Вопрос Теодора Адорно: «Возможна ли поэзия после Освенцима?» — это крутой риторический выпад, который раз за разом сам себя снимает и снова воскресает. Потому что это очень простая мысль, которая в разных формах приходит ко всякому человеку. Ведь и освенцим никуда не делся (только перевернулся), и формальное бессилие поэзии перед ним всё так же очевидно.

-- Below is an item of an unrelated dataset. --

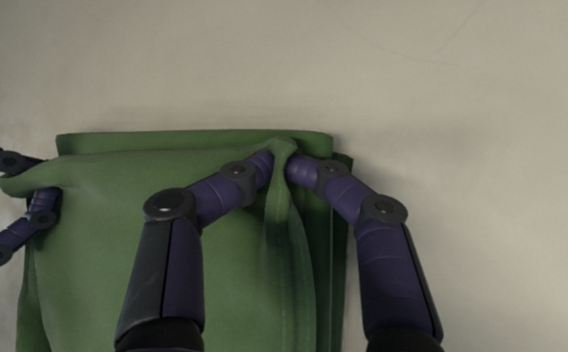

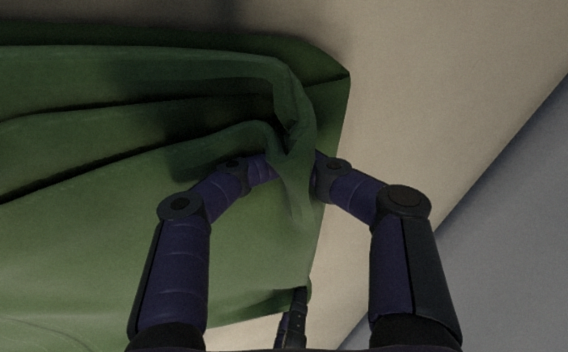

Пауль Целан и Петре Соломон в Бухаресте в 1947 году
Тут совпадают два простых рефлекса: во-первых, рефлекс хорошего человека, который не понимает, как можно писать какие-то там стишки, когда вот тут вот — смотрите — людей мучают пытают режут расстреливают распинают травят бомбят расщепляют, а во-вторых, рефлекс вины поэта, который искренне считает «духовную позицию делом своей жизни», но «ближним хочется чего-то поощутимей» (это я цитирую Останина). Ну и, собственно, непонятно, так ли уж духовна позиция невидения неслышания неговорения о зле. Не хочется никому подлость совершать, а приходится, потому что социальная инерция толкает в какую-то позу, к какому-то ответу (а правильного нет). Реакцию ведь надо поставить какую-то.
Но если виноватиться и реагировать, виноватиться и реагировать, виноватиться и реагировать, тогда потеряются две важные установки.

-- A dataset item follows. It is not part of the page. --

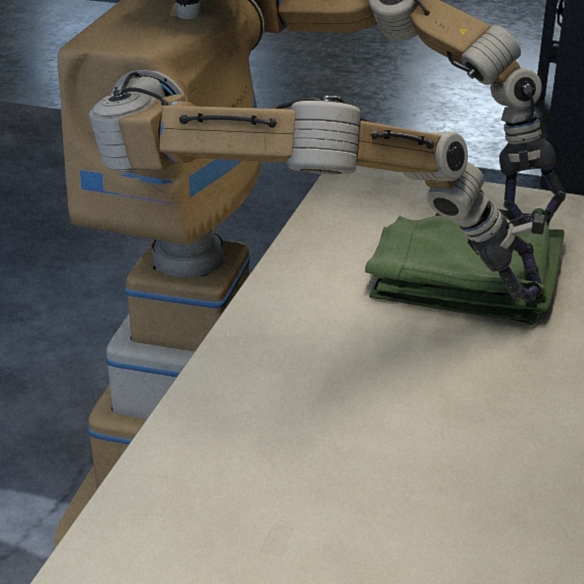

Первая: поэзия — это вообще единственная форма речи, которая может поставить вопрос об освенциме, потому что любая другая форма, претендующая на это, — это десакрализированная этика, которая жизни людей, зверей и улиц переводит в цифры, типа давайте сопоставим даты явки числа погибших и квадратные метры поражения и решим, кто прав и куда ползёт змея. Это всё чушь и пропаганда, это так не работает. Есть уровень конкретных физических действий, которые нужно делать, если есть возможность. Поэзия же — это взгляд, это рамка, внутри которой зло разоблачает себя как безобразное, то есть работает эстетический критерий, фундированный универсальной истиной.
Вторая: поэзия спасает в эпицентре ужаса и в случае выхода из него, потому что она ещё и вектор. Поэзия торит дорогу, так как бежит вовне. Примеров спасения много. Есть в мире вещи и события, которые конвертируются только в стихи и в смерть. А так, конечно, борьба руками или риторика ртом — это куда более юсфул, чем молитва или поэма. Но это разные модусы работы с реальностью, и первое без второго превращается в мёртвый груз, в механическую агонию.
В бесконечных попытках разобраться то с эллинами, то с иудеями, легко забыть о главном — о том, как прервать (не приняв) эстафету освенцима.